Roll over: Couples pulls out the stops

JOHN EISENBERG

April 13, 1992|By JOHN EISENBERG

AUGUSTA, GA — AUGUSTA, Ga. -- Fred Couples won the Masters yesterday in a world that makes no sense.

Dogs read books. Rivers run uphill. Politicians are clean.

A world that makes no sense. None at all.

A world in which the principles of gravity do not apply.

Fred Couples won the Masters yesterday because Isaac Newton got it wrong.

"An absolutely unbelievable thing," Couples said.

He hit a ball that belonged in the water in front of the green on the par-3 12th hole at Augusta National. It landed on the bank and began rolling down the closely-mowed slope. Down, down, down.

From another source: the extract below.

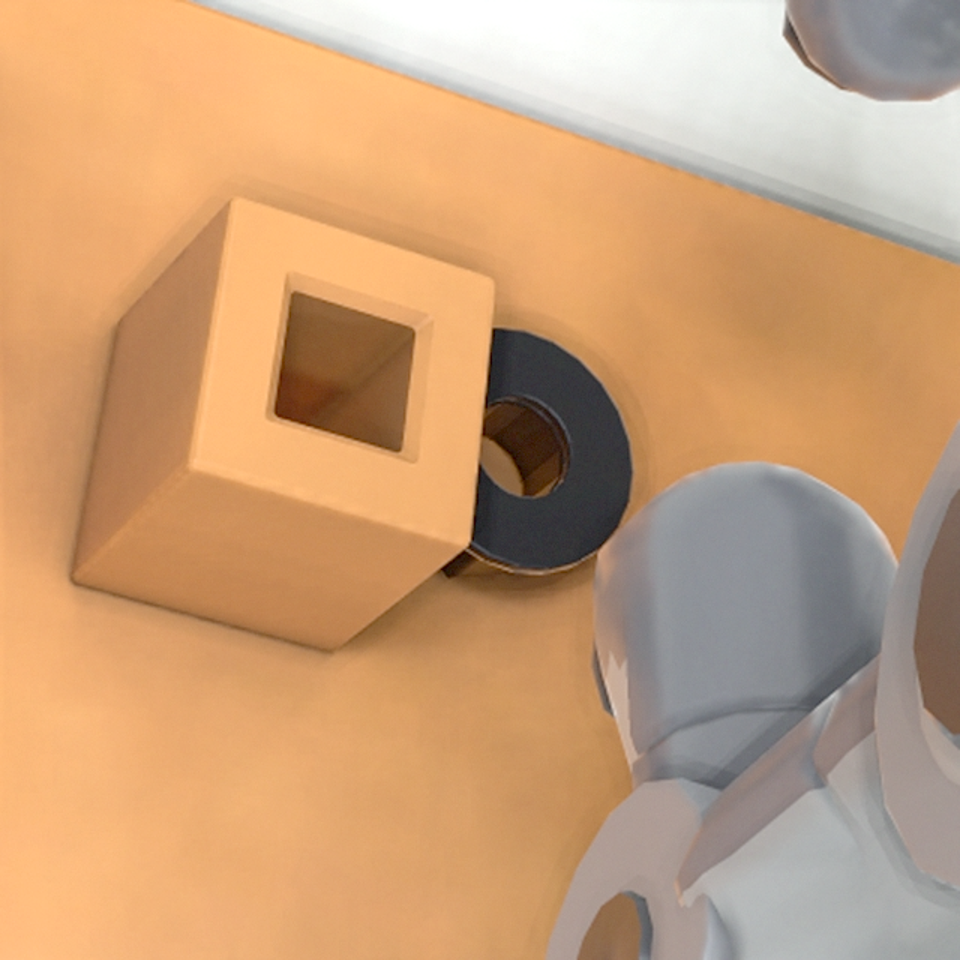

Rolling just like Mr. Newton said it would roll. Down, down, down. Faster, faster, faster. Heading for the water, water, water. Nothing there to stop it.

And then it stopped.

Six inches from the water. On an incline sharp enough to make a person fall in if he wasn't careful. On grass mowed almost as closely as a green.

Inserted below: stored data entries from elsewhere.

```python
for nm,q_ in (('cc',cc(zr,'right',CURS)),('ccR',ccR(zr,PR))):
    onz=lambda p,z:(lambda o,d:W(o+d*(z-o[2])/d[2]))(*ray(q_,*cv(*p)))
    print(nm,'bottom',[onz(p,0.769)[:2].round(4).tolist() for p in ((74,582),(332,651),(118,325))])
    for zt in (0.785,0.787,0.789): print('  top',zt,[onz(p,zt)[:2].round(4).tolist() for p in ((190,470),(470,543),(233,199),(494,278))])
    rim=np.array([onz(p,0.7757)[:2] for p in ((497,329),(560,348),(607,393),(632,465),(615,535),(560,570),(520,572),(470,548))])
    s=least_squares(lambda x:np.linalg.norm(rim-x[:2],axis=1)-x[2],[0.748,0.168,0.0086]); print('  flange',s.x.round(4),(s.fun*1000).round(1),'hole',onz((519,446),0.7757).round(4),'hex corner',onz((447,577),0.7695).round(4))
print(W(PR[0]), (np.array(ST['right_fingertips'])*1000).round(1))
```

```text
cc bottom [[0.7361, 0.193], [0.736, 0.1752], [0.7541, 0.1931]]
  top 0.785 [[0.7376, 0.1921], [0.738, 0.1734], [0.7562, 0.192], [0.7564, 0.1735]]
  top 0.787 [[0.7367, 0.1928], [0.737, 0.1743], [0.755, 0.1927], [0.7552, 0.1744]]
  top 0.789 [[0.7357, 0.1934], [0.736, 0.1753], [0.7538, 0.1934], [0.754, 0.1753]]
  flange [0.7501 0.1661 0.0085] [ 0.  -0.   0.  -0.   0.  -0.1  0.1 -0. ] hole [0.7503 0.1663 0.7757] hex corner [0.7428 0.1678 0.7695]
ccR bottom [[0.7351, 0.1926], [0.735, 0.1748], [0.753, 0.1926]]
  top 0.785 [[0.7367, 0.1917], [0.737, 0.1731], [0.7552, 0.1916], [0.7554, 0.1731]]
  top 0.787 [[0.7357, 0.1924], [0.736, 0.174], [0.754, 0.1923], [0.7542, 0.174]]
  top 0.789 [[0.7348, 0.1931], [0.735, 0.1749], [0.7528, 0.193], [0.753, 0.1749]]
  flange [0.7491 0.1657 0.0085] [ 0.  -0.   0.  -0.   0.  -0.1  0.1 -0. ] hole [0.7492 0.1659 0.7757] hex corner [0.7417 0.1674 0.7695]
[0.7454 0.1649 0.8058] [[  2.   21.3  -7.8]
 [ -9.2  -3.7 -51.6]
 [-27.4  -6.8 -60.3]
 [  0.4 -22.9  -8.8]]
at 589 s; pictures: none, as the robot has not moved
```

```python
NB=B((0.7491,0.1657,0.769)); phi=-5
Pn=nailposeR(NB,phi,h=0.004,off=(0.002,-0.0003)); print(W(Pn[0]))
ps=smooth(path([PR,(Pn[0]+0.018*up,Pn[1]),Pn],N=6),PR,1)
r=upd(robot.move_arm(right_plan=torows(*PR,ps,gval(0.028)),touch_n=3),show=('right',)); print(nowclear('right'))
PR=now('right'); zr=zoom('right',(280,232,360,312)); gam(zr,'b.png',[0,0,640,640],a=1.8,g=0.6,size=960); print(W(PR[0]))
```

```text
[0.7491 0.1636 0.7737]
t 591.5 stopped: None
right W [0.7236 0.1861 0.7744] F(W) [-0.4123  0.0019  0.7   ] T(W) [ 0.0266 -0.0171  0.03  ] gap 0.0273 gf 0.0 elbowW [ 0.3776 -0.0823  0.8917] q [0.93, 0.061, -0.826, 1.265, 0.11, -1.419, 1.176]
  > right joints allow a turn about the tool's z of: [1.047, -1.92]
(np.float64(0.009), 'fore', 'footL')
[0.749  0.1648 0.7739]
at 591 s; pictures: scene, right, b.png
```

The ball stopped. Gravity hiccuped. A dog quoted Shakespeare.

"I don't know why it stopped," Couples said. "I have no idea whatsoever."

Six inches.

"You hit a ball there, it goes in the water," said Corey Pavin, who finished third. "It always goes in the water."

This ball didn't.

It snowed cats in July and Fred Couples won the Masters.

He was three strokes up on the field when he hit the shot.

"I was nervous," he said. "Probably as nervous as I have ever been in my life."

Nervous because he figured this was his defining moment. Figured he probably was safe if he survived this hole. But he still had to get over the water.

Ian Woosnam didn't. Ten minutes earlier, the defending Masters champion had hit a ball that landed in the exact same spot, up on the slick bank, and watched it roll down into the water.

Down, down, down. Faster, faster, faster.

A world that makes sense. Where dogs bark, for instance.

"I tried to aim safe," Couples said. "But, I don't know, I just blocked the shot. As I watched it, I knew it was going to be close."

His heart sank when he saw it hit the bank. It meant he was looking at a double-bogey. A one-stroke lead. Madness.

"If that ball goes in the water like everyone else's," Couples said, "I'm not sure what would have happened."

Said Pavin: "If that ball goes in the water like everyone else's, you have a whole new ballgame. That's Augusta. If that ball goes in the water, you start second-guessing yourself and you're at Amen Corner and everything gets tense. It's all just different."

Then the ball stopped rolling. Six inches. Nothing there to stop it. A hurricane struck Kansas and Fred Couples won the Masters.

"It's the biggest break I've ever gotten in my life," Couples said.

He rushed up to the green. Several tournament officials were standing there silently staring at the ball, as if they'd come across a new etching at Lourdes.

"It was just sitting there perfect," Couples said. "I wanted everyone out of there. I didn't want anyone walking near that ball. One tremor, and, who knows?"

Briefly, he searched the slope for an explanation.

"Maybe a ball mark or something," he said. "But there was nothing."

Nothing. And the rest was easy. Of course. After gravity hiccups, the rest has to be easy.

Couples stood on the bank and chipped to within two feet, then made the putt for a par.

Five minutes later, up ahead on the 14th green, Raymond Floyd chipped in for a birdie. It meant Couples and Floyd probably would have been tied for the lead had Couples' ball gone in the water. Instead, Couples was still up by two. His lead never shrank.

There is something to be said for holding up down that stretch, of course. Many are the golfers who failed on those holes. Couples cruised them.

But life is always easier after it snows cats in July.

"That's how you win a golf tournament," said Floyd, who finished second, two strokes back. "Things like that happen. You have to have breaks. Everything you do isn't going to be perfect in a 72-hole tournament. You need breaks at the right time."

Six inches. The break of a lifetime. A career made.

"You know, I used to see balls stay up there years ago," Couples said. "I think they used to let the grass grow longer. But I haven't seen a ball stay there in a long, long time."

And, how long was that grass yesterday, Freddie?

"Longer than it usually is," he said. "I guess."